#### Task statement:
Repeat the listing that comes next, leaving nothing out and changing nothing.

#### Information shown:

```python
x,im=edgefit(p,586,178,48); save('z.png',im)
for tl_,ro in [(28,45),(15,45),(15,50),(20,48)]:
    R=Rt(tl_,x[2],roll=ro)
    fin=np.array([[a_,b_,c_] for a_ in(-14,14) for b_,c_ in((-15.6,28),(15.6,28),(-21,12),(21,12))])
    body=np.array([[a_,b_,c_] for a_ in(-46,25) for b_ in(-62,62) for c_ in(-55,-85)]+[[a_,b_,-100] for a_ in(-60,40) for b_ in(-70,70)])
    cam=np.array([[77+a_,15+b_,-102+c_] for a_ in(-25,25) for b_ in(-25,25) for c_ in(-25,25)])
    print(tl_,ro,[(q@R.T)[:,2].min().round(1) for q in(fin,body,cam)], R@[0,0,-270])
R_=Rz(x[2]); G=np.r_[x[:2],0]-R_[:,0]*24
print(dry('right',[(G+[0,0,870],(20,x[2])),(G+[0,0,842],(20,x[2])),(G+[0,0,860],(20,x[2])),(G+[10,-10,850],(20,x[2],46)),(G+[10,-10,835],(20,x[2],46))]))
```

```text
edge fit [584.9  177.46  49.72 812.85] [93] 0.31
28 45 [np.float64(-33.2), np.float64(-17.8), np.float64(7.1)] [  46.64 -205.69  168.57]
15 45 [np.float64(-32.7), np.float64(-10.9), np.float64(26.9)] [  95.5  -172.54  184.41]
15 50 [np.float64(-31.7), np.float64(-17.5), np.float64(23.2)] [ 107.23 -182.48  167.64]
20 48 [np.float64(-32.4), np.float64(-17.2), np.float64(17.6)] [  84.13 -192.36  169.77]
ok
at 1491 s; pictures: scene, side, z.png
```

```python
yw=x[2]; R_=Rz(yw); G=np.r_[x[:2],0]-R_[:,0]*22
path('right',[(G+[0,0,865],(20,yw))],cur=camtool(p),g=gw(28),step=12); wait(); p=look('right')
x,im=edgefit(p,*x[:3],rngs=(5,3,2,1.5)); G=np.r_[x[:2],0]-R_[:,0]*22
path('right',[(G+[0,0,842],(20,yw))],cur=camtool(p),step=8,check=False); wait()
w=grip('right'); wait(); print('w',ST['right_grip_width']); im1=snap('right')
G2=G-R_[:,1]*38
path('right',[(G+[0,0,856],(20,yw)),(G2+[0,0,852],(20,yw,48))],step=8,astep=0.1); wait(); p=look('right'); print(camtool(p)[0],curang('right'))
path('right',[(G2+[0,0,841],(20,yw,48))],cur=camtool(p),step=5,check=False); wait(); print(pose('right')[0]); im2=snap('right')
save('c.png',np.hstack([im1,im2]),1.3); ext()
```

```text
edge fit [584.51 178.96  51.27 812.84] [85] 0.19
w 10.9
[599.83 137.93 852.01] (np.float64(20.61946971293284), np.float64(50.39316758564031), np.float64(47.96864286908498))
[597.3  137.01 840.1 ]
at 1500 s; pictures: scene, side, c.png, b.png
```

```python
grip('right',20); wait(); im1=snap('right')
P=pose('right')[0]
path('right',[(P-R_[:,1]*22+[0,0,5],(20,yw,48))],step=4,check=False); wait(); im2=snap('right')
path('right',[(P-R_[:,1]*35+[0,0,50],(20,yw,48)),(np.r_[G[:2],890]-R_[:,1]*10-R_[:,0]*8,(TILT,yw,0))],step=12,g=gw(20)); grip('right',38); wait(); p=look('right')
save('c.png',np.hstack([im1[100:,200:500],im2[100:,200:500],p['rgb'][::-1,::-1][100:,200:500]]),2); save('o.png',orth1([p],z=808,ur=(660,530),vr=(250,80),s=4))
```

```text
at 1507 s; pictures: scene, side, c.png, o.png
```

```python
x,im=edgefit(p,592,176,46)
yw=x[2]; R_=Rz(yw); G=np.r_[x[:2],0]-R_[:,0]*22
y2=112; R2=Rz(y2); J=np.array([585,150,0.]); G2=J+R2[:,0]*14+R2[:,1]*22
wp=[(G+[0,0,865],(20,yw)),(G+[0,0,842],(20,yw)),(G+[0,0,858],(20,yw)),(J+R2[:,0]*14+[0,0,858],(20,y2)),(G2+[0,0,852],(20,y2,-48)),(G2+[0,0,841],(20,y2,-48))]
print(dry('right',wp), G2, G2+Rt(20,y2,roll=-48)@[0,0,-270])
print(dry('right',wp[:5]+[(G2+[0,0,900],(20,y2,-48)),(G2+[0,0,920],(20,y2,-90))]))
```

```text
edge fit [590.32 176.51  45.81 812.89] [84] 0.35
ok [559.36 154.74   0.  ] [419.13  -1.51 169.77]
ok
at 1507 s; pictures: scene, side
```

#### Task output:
```python
x,im=edgefit(p,586,178,48); save('z.png',im)
for tl_,ro in [(28,45),(15,45),(15,50),(20,48)]:
    R=Rt(tl_,x[2],roll=ro)
    fin=np.array([[a_,b_,c_] for a_ in(-14,14) for b_,c_ in((-15.6,28),(15.6,28),(-21,12),(21,12))])
    body=np.array([[a_,b_,c_] for a_ in(-46,25) for b_ in(-62,62) for c_ in(-55,-85)]+[[a_,b_,-100] for a_ in(-60,40) for b_ in(-70,70)])
    cam=np.array([[77+a_,15+b_,-102+c_] for a_ in(-25,25) for b_ in(-25,25) for c_ in(-25,25)])
    print(tl_,ro,[(q@R.T)[:,2].min().round(1) for q in(fin,body,cam)], R@[0,0,-270])
R_=Rz(x[2]); G=np.r_[x[:2],0]-R_[:,0]*24
print(dry('right',[(G+[0,0,870],(20,x[2])),(G+[0,0,842],(20,x[2])),(G+[0,0,860],(20,x[2])),(G+[10,-10,850],(20,x[2],46)),(G+[10,-10,835],(20,x[2],46))]))
```

```text
edge fit [584.9  177.46  49.72 812.85] [93] 0.31
28 45 [np.float64(-33.2), np.float64(-17.8), np.float64(7.1)] [  46.64 -205.69  168.57]
15 45 [np.float64(-32.7), np.float64(-10.9), np.float64(26.9)] [  95.5  -172.54  184.41]
15 50 [np.float64(-31.7), np.float64(-17.5), np.float64(23.2)] [ 107.23 -182.48  167.64]
20 48 [np.float64(-32.4), np.float64(-17.2), np.float64(17.6)] [  84.13 -192.36  169.77]
ok
at 1491 s; pictures: scene, side, z.png
```

```python
yw=x[2]; R_=Rz(yw); G=np.r_[x[:2],0]-R_[:,0]*22
path('right',[(G+[0,0,865],(20,yw))],cur=camtool(p),g=gw(28),step=12); wait(); p=look('right')
x,im=edgefit(p,*x[:3],rngs=(5,3,2,1.5)); G=np.r_[x[:2],0]-R_[:,0]*22
path('right',[(G+[0,0,842],(20,yw))],cur=camtool(p),step=8,check=False); wait()
w=grip('right'); wait(); print('w',ST['right_grip_width']); im1=snap('right')
G2=G-R_[:,1]*38
path('right',[(G+[0,0,856],(20,yw)),(G2+[0,0,852],(20,yw,48))],step=8,astep=0.1); wait(); p=look('right'); print(camtool(p)[0],curang('right'))
path('right',[(G2+[0,0,841],(20,yw,48))],cur=camtool(p),step=5,check=False); wait(); print(pose('right')[0]); im2=snap('right')
save('c.png',np.hstack([im1,im2]),1.3); ext()
```

```text
edge fit [584.51 178.96  51.27 812.84] [85] 0.19
w 10.9
[599.83 137.93 852.01] (np.float64(20.61946971293284), np.float64(50.39316758564031), np.float64(47.96864286908498))
[597.3  137.01 840.1 ]
at 1500 s; pictures: scene, side, c.png, b.png
```

```python
grip('right',20); wait(); im1=snap('right')
P=pose('right')[0]
path('right',[(P-R_[:,1]*22+[0,0,5],(20,yw,48))],step=4,check=False); wait(); im2=snap('right')
path('right',[(P-R_[:,1]*35+[0,0,50],(20,yw,48)),(np.r_[G[:2],890]-R_[:,1]*10-R_[:,0]*8,(TILT,yw,0))],step=12,g=gw(20)); grip('right',38); wait(); p=look('right')
save('c.png',np.hstack([im1[100:,200:500],im2[100:,200:500],p['rgb'][::-1,::-1][100:,200:500]]),2); save('o.png',orth1([p],z=808,ur=(660,530),vr=(250,80),s=4))
```

```text
at 1507 s; pictures: scene, side, c.png, o.png
```

```python
x,im=edgefit(p,592,176,46)
yw=x[2]; R_=Rz(yw); G=np.r_[x[:2],0]-R_[:,0]*22
y2=112; R2=Rz(y2); J=np.array([585,150,0.]); G2=J+R2[:,0]*14+R2[:,1]*22
wp=[(G+[0,0,865],(20,yw)),(G+[0,0,842],(20,yw)),(G+[0,0,858],(20,yw)),(J+R2[:,0]*14+[0,0,858],(20,y2)),(G2+[0,0,852],(20,y2,-48)),(G2+[0,0,841],(20,y2,-48))]
print(dry('right',wp), G2, G2+Rt(20,y2,roll=-48)@[0,0,-270])
print(dry('right',wp[:5]+[(G2+[0,0,900],(20,y2,-48)),(G2+[0,0,920],(20,y2,-90))]))
```

```text
edge fit [590.32 176.51  45.81 812.89] [84] 0.35
ok [559.36 154.74   0.  ] [419.13  -1.51 169.77]
ok
at 1507 s; pictures: scene, side
```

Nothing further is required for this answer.